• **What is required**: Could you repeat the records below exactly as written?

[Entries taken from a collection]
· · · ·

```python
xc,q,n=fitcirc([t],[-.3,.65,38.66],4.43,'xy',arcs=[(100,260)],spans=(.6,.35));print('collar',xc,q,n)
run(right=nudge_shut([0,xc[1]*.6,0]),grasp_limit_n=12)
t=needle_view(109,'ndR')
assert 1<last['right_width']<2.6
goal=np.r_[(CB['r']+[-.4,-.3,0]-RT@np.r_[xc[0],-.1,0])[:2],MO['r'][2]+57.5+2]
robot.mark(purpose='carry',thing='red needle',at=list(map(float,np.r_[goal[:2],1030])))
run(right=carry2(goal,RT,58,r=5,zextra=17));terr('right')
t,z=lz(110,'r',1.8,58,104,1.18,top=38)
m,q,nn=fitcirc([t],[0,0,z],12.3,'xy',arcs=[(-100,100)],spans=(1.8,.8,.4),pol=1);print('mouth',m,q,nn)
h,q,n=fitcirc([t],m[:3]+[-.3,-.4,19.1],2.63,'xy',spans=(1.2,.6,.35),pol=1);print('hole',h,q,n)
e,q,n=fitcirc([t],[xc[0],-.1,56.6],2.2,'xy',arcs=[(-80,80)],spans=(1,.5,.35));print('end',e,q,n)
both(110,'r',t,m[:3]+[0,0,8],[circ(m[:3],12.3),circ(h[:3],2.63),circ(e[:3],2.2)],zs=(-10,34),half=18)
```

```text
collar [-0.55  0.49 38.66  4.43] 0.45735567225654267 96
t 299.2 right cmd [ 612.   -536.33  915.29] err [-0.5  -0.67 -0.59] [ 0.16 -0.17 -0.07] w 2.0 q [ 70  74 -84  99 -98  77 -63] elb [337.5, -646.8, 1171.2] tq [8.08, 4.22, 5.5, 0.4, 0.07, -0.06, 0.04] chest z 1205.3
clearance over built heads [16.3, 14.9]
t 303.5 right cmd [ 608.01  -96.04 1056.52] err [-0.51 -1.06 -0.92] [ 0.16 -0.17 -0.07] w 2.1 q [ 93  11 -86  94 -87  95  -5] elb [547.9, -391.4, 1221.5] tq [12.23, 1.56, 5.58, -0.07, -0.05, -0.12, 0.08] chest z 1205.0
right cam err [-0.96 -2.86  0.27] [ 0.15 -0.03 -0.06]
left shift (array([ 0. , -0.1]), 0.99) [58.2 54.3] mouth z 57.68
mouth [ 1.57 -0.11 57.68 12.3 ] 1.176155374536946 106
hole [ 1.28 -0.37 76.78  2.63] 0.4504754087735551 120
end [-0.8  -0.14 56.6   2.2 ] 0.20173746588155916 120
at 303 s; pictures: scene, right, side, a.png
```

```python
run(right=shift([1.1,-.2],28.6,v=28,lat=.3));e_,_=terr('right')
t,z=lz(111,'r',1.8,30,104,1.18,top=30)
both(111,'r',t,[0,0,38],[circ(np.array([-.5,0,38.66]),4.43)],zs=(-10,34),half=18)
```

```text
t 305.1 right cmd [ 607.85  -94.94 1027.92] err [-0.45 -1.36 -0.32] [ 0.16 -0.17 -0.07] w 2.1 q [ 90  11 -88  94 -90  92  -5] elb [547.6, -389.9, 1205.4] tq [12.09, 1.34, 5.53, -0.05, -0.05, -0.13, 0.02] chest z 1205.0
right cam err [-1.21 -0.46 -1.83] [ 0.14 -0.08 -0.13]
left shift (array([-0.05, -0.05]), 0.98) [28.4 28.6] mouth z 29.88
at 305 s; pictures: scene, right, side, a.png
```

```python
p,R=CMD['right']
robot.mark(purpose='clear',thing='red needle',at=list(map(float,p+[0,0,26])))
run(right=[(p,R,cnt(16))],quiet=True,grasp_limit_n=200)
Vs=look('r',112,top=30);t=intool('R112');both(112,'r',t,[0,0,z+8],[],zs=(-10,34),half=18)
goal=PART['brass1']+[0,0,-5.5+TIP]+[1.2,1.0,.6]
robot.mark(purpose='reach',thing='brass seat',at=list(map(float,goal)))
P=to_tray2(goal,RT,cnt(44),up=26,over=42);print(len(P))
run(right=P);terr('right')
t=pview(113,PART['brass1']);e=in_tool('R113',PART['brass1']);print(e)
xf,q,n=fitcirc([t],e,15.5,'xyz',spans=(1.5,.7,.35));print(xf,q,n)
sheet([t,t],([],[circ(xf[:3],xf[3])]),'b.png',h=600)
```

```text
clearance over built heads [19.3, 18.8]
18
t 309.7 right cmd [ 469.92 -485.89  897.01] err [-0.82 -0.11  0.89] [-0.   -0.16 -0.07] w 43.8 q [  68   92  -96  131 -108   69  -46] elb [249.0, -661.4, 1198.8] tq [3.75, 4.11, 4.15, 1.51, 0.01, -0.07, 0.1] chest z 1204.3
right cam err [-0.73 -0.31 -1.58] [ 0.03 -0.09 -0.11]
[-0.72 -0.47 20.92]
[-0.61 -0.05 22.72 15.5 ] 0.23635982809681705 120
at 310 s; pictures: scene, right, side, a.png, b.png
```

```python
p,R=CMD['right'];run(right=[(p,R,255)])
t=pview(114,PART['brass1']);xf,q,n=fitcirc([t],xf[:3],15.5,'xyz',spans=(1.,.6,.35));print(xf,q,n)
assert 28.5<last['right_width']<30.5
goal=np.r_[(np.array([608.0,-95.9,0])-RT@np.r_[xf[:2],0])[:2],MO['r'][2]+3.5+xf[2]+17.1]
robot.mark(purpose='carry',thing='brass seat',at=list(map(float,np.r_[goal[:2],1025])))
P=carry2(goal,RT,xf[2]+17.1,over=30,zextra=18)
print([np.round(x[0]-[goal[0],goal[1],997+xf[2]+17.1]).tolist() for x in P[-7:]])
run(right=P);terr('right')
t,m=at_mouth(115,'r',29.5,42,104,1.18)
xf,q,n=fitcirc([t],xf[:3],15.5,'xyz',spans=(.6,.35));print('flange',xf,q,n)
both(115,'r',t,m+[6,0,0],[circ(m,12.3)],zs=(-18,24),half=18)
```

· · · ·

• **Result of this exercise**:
```python
xc,q,n=fitcirc([t],[-.3,.65,38.66],4.43,'xy',arcs=[(100,260)],spans=(.6,.35));print('collar',xc,q,n)
run(right=nudge_shut([0,xc[1]*.6,0]),grasp_limit_n=12)
t=needle_view(109,'ndR')
assert 1<last['right_width']<2.6
goal=np.r_[(CB['r']+[-.4,-.3,0]-RT@np.r_[xc[0],-.1,0])[:2],MO['r'][2]+57.5+2]
robot.mark(purpose='carry',thing='red needle',at=list(map(float,np.r_[goal[:2],1030])))
run(right=carry2(goal,RT,58,r=5,zextra=17));terr('right')
t,z=lz(110,'r',1.8,58,104,1.18,top=38)
m,q,nn=fitcirc([t],[0,0,z],12.3,'xy',arcs=[(-100,100)],spans=(1.8,.8,.4),pol=1);print('mouth',m,q,nn)
h,q,n=fitcirc([t],m[:3]+[-.3,-.4,19.1],2.63,'xy',spans=(1.2,.6,.35),pol=1);print('hole',h,q,n)
e,q,n=fitcirc([t],[xc[0],-.1,56.6],2.2,'xy',arcs=[(-80,80)],spans=(1,.5,.35));print('end',e,q,n)
both(110,'r',t,m[:3]+[0,0,8],[circ(m[:3],12.3),circ(h[:3],2.63),circ(e[:3],2.2)],zs=(-10,34),half=18)
```

```text
collar [-0.55  0.49 38.66  4.43] 0.45735567225654267 96
t 299.2 right cmd [ 612.   -536.33  915.29] err [-0.5  -0.67 -0.59] [ 0.16 -0.17 -0.07] w 2.0 q [ 70  74 -84  99 -98  77 -63] elb [337.5, -646.8, 1171.2] tq [8.08, 4.22, 5.5, 0.4, 0.07, -0.06, 0.04] chest z 1205.3
clearance over built heads [16.3, 14.9]
t 303.5 right cmd [ 608.01  -96.04 1056.52] err [-0.51 -1.06 -0.92] [ 0.16 -0.17 -0.07] w 2.1 q [ 93  11 -86  94 -87  95  -5] elb [547.9, -391.4, 1221.5] tq [12.23, 1.56, 5.58, -0.07, -0.05, -0.12, 0.08] chest z 1205.0
right cam err [-0.96 -2.86  0.27] [ 0.15 -0.03 -0.06]
left shift (array([ 0. , -0.1]), 0.99) [58.2 54.3] mouth z 57.68
mouth [ 1.57 -0.11 57.68 12.3 ] 1.176155374536946 106
hole [ 1.28 -0.37 76.78  2.63] 0.4504754087735551 120
end [-0.8  -0.14 56.6   2.2 ] 0.20173746588155916 120
at 303 s; pictures: scene, right, side, a.png
```

```python
run(right=shift([1.1,-.2],28.6,v=28,lat=.3));e_,_=terr('right')
t,z=lz(111,'r',1.8,30,104,1.18,top=30)
both(111,'r',t,[0,0,38],[circ(np.array([-.5,0,38.66]),4.43)],zs=(-10,34),half=18)
```

```text
t 305.1 right cmd [ 607.85  -94.94 1027.92] err [-0.45 -1.36 -0.32] [ 0.16 -0.17 -0.07] w 2.1 q [ 90  11 -88  94 -90  92  -5] elb [547.6, -389.9, 1205.4] tq [12.09, 1.34, 5.53, -0.05, -0.05, -0.13, 0.02] chest z 1205.0
right cam err [-1.21 -0.46 -1.83] [ 0.14 -0.08 -0.13]
left shift (array([-0.05, -0.05]), 0.98) [28.4 28.6] mouth z 29.88
at 305 s; pictures: scene, right, side, a.png
```

```python
p,R=CMD['right']
robot.mark(purpose='clear',thing='red needle',at=list(map(float,p+[0,0,26])))
run(right=[(p,R,cnt(16))],quiet=True,grasp_limit_n=200)
Vs=look('r',112,top=30);t=intool('R112');both(112,'r',t,[0,0,z+8],[],zs=(-10,34),half=18)
goal=PART['brass1']+[0,0,-5.5+TIP]+[1.2,1.0,.6]
robot.mark(purpose='reach',thing='brass seat',at=list(map(float,goal)))
P=to_tray2(goal,RT,cnt(44),up=26,over=42);print(len(P))
run(right=P);terr('right')
t=pview(113,PART['brass1']);e=in_tool('R113',PART['brass1']);print(e)
xf,q,n=fitcirc([t],e,15.5,'xyz',spans=(1.5,.7,.35));print(xf,q,n)
sheet([t,t],([],[circ(xf[:3],xf[3])]),'b.png',h=600)
```

```text
clearance over built heads [19.3, 18.8]
18
t 309.7 right cmd [ 469.92 -485.89  897.01] err [-0.82 -0.11  0.89] [-0.   -0.16 -0.07] w 43.8 q [  68   92  -96  131 -108   69  -46] elb [249.0, -661.4, 1198.8] tq [3.75, 4.11, 4.15, 1.51, 0.01, -0.07, 0.1] chest z 1204.3
right cam err [-0.73 -0.31 -1.58] [ 0.03 -0.09 -0.11]
[-0.72 -0.47 20.92]
[-0.61 -0.05 22.72 15.5 ] 0.23635982809681705 120
at 310 s; pictures: scene, right, side, a.png, b.png
```

```python
p,R=CMD['right'];run(right=[(p,R,255)])
t=pview(114,PART['brass1']);xf,q,n=fitcirc([t],xf[:3],15.5,'xyz',spans=(1.,.6,.35));print(xf,q,n)
assert 28.5<last['right_width']<30.5
goal=np.r_[(np.array([608.0,-95.9,0])-RT@np.r_[xf[:2],0])[:2],MO['r'][2]+3.5+xf[2]+17.1]
robot.mark(purpose='carry',thing='brass seat',at=list(map(float,np.r_[goal[:2],1025])))
P=carry2(goal,RT,xf[2]+17.1,over=30,zextra=18)
print([np.round(x[0]-[goal[0],goal[1],997+xf[2]+17.1]).tolist() for x in P[-7:]])
run(right=P);terr('right')
t,m=at_mouth(115,'r',29.5,42,104,1.18)
xf,q,n=fitcirc([t],xf[:3],15.5,'xyz',spans=(.6,.35));print('flange',xf,q,n)
both(115,'r',t,m+[6,0,0],[circ(m,12.3)],zs=(-18,24),half=18)
```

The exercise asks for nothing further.